The subject of “Laches” is courage – it begins with two military men – Lysimachus and Melesias – fretting over what to teach their sons.  They both confess to having failed to learn what courage is for themselves, and for their sons, they want better.  Their sons, we learn, are both named after their grandfathers, Aristides and Thucydides.

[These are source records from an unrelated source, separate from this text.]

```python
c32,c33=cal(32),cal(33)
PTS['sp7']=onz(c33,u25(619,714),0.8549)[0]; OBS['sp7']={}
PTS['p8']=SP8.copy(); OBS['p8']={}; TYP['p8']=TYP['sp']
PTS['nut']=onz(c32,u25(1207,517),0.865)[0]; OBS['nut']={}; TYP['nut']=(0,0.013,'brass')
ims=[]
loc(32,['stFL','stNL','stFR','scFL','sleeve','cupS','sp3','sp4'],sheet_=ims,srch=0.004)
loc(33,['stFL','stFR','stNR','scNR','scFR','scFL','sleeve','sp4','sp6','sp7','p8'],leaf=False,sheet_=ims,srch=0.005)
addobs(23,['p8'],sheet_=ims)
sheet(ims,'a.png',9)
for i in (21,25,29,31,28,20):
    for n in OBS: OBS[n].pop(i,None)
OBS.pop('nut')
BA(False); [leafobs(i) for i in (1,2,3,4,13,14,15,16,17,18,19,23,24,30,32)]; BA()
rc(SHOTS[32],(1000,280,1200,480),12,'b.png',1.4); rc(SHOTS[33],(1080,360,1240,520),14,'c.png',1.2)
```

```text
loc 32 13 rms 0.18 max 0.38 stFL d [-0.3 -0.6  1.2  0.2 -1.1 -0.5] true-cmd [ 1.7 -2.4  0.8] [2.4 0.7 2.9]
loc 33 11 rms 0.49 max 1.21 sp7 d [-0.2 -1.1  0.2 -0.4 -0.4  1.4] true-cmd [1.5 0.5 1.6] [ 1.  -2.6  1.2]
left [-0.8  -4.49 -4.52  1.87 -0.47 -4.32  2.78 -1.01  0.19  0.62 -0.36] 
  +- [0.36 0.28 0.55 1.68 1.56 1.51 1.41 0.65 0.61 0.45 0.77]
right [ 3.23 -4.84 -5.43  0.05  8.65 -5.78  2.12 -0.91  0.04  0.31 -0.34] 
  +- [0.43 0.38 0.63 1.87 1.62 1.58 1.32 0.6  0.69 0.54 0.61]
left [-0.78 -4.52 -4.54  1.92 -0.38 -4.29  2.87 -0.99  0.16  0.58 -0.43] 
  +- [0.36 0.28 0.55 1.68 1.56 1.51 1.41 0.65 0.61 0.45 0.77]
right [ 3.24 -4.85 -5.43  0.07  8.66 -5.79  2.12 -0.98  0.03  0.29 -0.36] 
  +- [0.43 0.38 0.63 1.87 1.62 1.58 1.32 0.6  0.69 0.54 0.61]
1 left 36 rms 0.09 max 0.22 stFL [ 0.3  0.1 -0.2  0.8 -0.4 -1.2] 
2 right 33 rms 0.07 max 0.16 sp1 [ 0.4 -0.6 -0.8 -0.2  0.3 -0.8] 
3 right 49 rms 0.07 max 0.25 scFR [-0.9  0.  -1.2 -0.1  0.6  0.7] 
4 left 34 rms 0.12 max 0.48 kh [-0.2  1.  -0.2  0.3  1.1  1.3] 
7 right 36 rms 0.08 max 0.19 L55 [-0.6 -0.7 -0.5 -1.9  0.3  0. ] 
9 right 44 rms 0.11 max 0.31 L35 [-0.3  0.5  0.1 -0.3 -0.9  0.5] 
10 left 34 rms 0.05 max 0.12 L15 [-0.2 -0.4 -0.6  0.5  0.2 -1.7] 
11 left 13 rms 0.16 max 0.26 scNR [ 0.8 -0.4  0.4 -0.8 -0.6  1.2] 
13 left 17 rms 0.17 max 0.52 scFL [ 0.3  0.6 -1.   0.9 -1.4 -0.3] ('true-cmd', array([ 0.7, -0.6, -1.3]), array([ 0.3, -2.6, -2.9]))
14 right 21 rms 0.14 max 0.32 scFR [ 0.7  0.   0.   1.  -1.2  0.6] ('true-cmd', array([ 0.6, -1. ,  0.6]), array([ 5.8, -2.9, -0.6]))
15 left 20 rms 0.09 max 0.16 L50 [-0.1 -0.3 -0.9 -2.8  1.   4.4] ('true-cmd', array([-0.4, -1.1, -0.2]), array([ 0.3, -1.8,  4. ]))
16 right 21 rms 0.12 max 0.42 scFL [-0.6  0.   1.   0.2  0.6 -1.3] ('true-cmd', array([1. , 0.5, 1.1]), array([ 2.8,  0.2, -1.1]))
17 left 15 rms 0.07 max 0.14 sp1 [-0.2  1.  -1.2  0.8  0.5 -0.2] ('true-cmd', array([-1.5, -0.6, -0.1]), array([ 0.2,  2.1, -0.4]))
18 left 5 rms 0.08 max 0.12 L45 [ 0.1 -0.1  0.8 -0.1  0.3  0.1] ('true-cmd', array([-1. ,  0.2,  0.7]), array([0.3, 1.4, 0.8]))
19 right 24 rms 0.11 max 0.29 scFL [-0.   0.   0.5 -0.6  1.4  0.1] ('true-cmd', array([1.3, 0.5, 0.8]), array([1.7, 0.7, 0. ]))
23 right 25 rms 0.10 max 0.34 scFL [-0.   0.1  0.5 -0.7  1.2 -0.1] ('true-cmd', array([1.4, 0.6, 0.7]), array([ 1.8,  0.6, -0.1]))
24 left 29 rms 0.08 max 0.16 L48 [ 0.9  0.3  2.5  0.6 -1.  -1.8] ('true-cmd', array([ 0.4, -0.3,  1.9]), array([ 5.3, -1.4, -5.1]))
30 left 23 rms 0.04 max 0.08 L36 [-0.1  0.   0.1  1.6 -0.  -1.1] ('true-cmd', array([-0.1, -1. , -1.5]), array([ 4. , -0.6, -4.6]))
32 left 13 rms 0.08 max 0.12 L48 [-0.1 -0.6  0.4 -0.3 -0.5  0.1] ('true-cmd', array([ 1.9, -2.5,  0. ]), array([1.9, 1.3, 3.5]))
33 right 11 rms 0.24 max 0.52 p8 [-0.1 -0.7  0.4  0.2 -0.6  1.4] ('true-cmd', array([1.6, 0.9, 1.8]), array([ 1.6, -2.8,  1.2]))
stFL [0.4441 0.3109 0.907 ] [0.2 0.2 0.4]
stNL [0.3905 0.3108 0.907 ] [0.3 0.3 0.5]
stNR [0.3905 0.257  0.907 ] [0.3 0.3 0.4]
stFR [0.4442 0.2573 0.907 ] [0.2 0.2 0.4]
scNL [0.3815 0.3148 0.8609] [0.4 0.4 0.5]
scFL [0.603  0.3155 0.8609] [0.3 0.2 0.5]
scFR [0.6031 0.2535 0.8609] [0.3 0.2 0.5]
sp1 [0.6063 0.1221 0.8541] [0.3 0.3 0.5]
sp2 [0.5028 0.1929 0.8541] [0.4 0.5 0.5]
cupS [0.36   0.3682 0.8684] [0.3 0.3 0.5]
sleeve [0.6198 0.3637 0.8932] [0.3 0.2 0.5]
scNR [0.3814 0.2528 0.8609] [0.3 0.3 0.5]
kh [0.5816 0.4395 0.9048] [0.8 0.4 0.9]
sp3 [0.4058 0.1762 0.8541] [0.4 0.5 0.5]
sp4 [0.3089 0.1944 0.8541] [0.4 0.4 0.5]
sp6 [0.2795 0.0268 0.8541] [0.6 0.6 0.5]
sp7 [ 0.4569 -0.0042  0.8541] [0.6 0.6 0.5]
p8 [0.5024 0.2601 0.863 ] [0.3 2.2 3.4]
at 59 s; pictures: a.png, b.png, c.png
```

I don’t know if this Thucydides has anything to do with Thucydides the historian (he was also a general in the Peloponnesian War besides having authored a book about it).  Aristides is the name of a well-reputed Athenian statesman – “Aristides the Great.”  Assuming both of these names are in fact allusions (even if the characters aren’t supposed to be grandchildren of those actual figures) to their famous namesakes (a big assumption, one I’ve put zero research into, but even so), then somehow this dialogue begins on a note of nostalgia.  Lysimachus and Melesias are bemoaning their own generation’s laziness and wishing that their sons can return to the virtue and manliness of the earlier one (4th century Greek equivalent of “the greatest generation”?).  That earlier one, assuming Plato wrote this dialogue in the first part of the 4th century BCE, was the generation that fought the Peloponnesian wars.  My guess about what I’ve just said is that it’s either obvious common sense or completely wrong-headed.

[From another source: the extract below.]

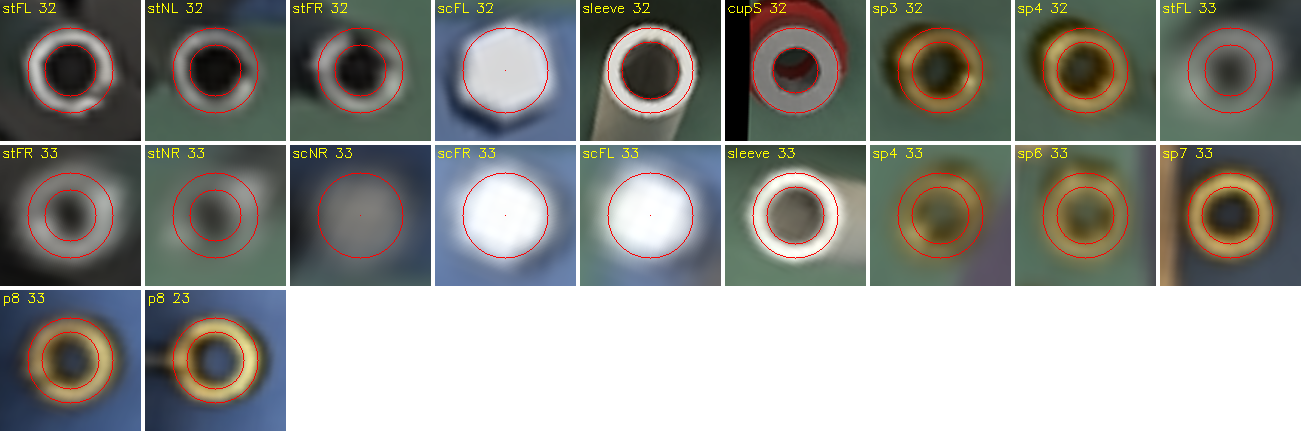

Anyhow, the dialogue’s argument really begins when Laches and Nicias quarrel over what this younger Aristides and Thucydides need to learn.  Nicias (his name also is the same as a generals from the Peloponnesian war, the Athenian general who helped a [failed] peace treaty get written midway through the war, and also pleaded with the assembly against the disastrous Sicilian expedition) gives an answer that seems to favor skills required for land warfare.  Laches’ answer favors sea-battle.  Laches, also I think, is the name of someone who fought on the Spartan side in the wars, but I don’t quite remember.

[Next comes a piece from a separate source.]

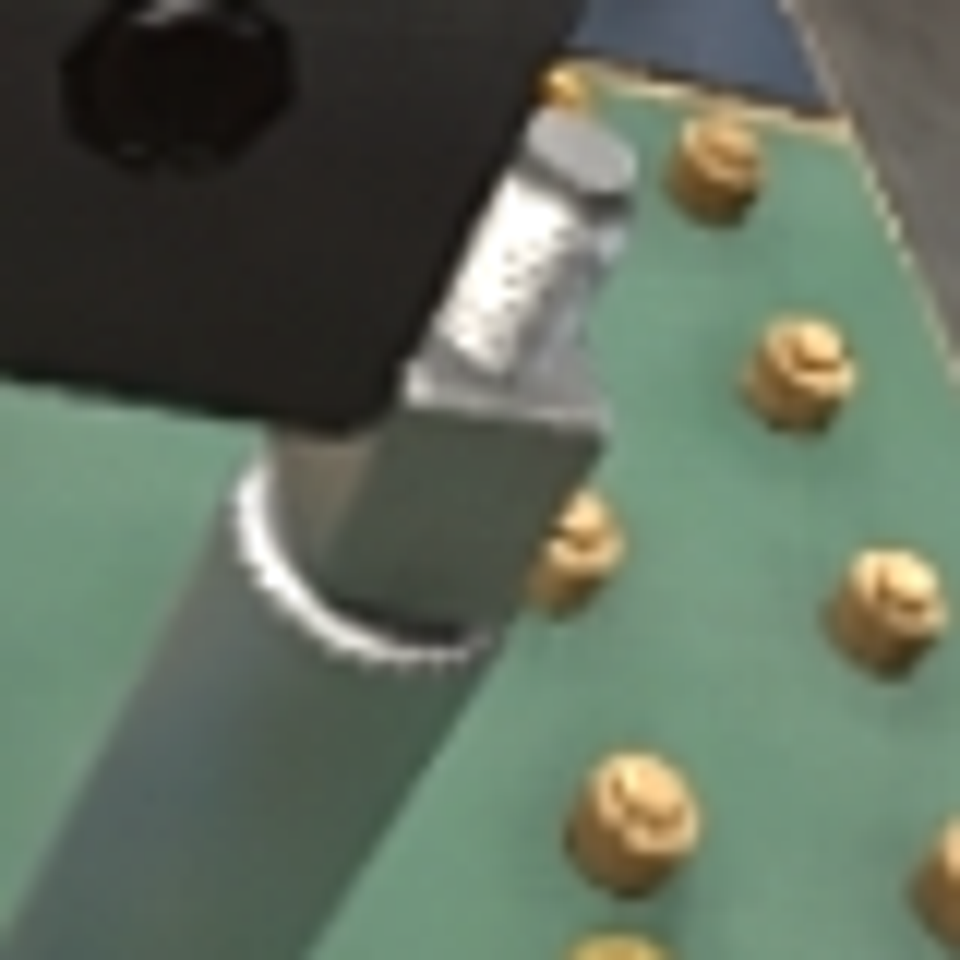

Socrates is asked to break the tie, and cast a vote either for Laches or Nicias. PRedictably, Socrates refuses to do so, showing everyone  they’re missing the point, trying to put their trust in a simple majority vote rather than in seeking real understanding of the underlying issues.  As Socrates takes over the questioning, still Laches and Nicias two keep quibbling and making random personal attacks throughout the dialogue, and I found this repartee amusing, and Socrates basically allows it to go on, even though is does distract from the thread of his argument.

The main argument Laches presents is that courage has something to do with endurance.  Socrates finds the problem here is that endurance has a lot of non-courage-related contexts, and vice-versa.  The main argument Nicias makes is that courage has something to do with judging when one should fear and when one should hope (i.e., know when to hold ’em, no when to fold ’em, know when to walk away, know when to run).  Socrates main problem with this argument is that since it has to do with knowledge/wisdom, one would need to answer the whole of that question prior to being able to possess courage.

This seems to be developing into something of a theme in these early dialogues: Socrates shows his interlocutors that something they think of as a specialized form of knowledge is actually dependent on answers to non-specialized types of questions – on other words one can’t avoid philosophical speculation, even if they’re really good at their job.  At least that’s how Socrates feels about it.

The dialogue ends on an amiable note, as all the interlocutors agree to meet at a later time and discuss the matter further.  I don’t know if that conversation is included in another dialogue or not.